Bill Clinton might be the one to ask about ‘the definition of sex,’ but i guess we’ll include them willies and bajingos for our search of Xmas sex songs. When a man and a woman eat each other very much… well, mostly the woman… well, listen:

Margaret Cho and Red Peters revisit us with “The Christmas Gift,” all jazzy and smokey and unzipped.

JR De Guzman shyly tries out the naughty words with “A Christmas Song, Sort of.” Soft club blues to put you in the mood–to laff!

The Beaver Boys get nostalgically retro rock with “It’s Christmas and You’re Sucking on My Balls.” Santa features significantly, and a bit rudely. But surely you’ll forgive his indiscretions given the lively jazz riffs.

Coal in Your Stocking (BLUE ALERT)

Santa Claus is such a strong symbol that he seduces all of us. Boys, too.

Einar Mathias Egenes’s “Super Sexy Santa Claus” is a flamboyant, heavily made-up electronic dancing queen.

Kiki (also Continental, reference that spanking rod bit) get all anticipatory for their “Sexy Santa.” Pop bounciness, with a catty swipe at the Mrs.

Jack and Tyler get wry and rocking for “Sexy Santa Claus.” Straight-faced, but not straight.

Licking the Envelopes (BLUE ALERT)

Flip the script, it’s girls’ night at the novelty Christmas music chorale. Now, we’re woke enuf to know most of the songs about women are about men’s fantasies and are at times insulting, and at others criminal. But we’re here to shit all over everything any way…

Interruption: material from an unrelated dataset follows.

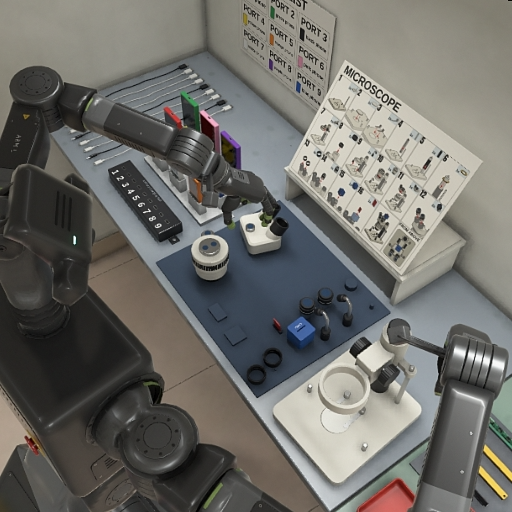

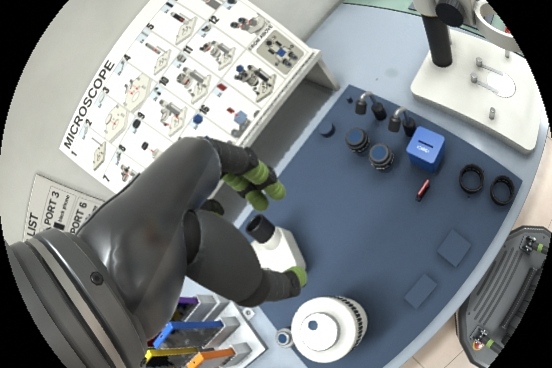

Instructive male psyche goes into the little boy who wishes to Santa for a “Vagina for Christmas.” He’ll take care of it just like it were a hippopotamus.

Supposedly uncomfortable boardmen are mind altered by Andy Smushkin’s folk soft rock video “Christmas Cunnilingus.” It’s National Lampoon approved. Killer psychedelic guitar solo.